Examples of Targeted Therapy:
- HER2/neu-directed therapy:
  - Javle et al.: Retrospective review of patients with advanced gallbladder cancer and cholangiocarcinoma.
  - Patients received trastuzumab, lapatinib, or pertuzumab.
  - Outcomes in gallbladder cancer patients: 3 had disease stability, 4 had partial response, and 1 had complete response.
- ERBB2/ERBB3 Mutations:
  - Li et al.: Whole genome sequencing on 157 patients and functional experiments on gallbladder cancer cell lines.
  - Sapitinib, an ERBB3 tyrosine kinase inhibitor, showed significant inhibition of tumor growth in cells with mutant ERBB2/ERBB3.

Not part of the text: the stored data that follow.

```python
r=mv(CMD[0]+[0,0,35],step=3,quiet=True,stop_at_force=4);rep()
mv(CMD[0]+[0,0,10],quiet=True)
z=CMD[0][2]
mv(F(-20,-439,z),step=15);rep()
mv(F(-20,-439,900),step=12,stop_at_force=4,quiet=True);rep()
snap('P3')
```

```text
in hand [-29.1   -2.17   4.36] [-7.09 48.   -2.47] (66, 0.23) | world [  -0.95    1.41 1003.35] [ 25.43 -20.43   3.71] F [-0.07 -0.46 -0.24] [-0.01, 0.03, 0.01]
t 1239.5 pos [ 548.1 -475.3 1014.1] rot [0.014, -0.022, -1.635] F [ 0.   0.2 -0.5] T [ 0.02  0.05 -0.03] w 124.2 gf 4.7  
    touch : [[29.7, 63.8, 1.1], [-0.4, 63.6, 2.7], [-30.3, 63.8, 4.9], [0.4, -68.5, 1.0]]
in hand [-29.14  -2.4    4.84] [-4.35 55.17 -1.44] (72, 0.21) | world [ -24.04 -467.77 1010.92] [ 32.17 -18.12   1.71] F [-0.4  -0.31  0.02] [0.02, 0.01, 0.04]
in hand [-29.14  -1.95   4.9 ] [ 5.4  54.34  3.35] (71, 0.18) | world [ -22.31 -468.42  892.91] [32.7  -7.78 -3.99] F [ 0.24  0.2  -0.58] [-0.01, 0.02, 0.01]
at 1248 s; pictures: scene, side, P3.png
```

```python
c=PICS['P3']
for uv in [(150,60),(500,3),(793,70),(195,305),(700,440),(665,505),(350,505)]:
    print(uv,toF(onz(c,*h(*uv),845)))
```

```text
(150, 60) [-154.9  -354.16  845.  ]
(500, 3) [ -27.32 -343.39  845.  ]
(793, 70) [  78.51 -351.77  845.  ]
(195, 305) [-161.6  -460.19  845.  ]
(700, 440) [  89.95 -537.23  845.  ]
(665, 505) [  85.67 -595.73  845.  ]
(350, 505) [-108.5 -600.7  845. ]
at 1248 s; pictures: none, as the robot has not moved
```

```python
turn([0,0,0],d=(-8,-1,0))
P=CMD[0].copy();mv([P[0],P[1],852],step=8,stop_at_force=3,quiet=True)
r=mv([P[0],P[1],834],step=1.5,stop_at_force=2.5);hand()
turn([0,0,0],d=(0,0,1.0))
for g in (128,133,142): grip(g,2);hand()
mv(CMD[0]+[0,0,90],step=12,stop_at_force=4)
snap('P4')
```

  - PD-1 upregulation in cancers with these mutations.
  - Combination therapy with anti-PDL1 and anti-ERBB showed enhanced reduction in cell viability (70%) compared to single-agent therapy.
- EGFR and ERBB2 Interaction:
  - Iyer et al.: Co-immunoprecipitation studies in gallbladder cancer cell lines.
  - Findings suggest that ERBB2 requires EGFR for activation.
  - Downregulation of EGFR may suppress ERBB2 functionality, offering a potential therapeutic target.
  - Kras mutation (especially on codon 12) may confer resistance to anti-EGFR therapy, similar to findings in colon cancer.

Surveillance After Radical Resection for Gallbladder Cancer

Lack of Specific Data:
- There are no definitive data to support a specific surveillance schedule following radical resection for gallbladder cancer.
- High rates of recurrence, especially distant recurrence, underscore the need for surveillance.
NCCN Guidelines:
- Recommend following the surveillance schedule from the BILCAP trial:
  - Imaging of chest, abdomen, and pelvis every 3 to 6 months for the first 2 years.
  - Then, every 6 to 12 months for up to 5 years.
  - Surveillance may be adjusted based on clinical indications.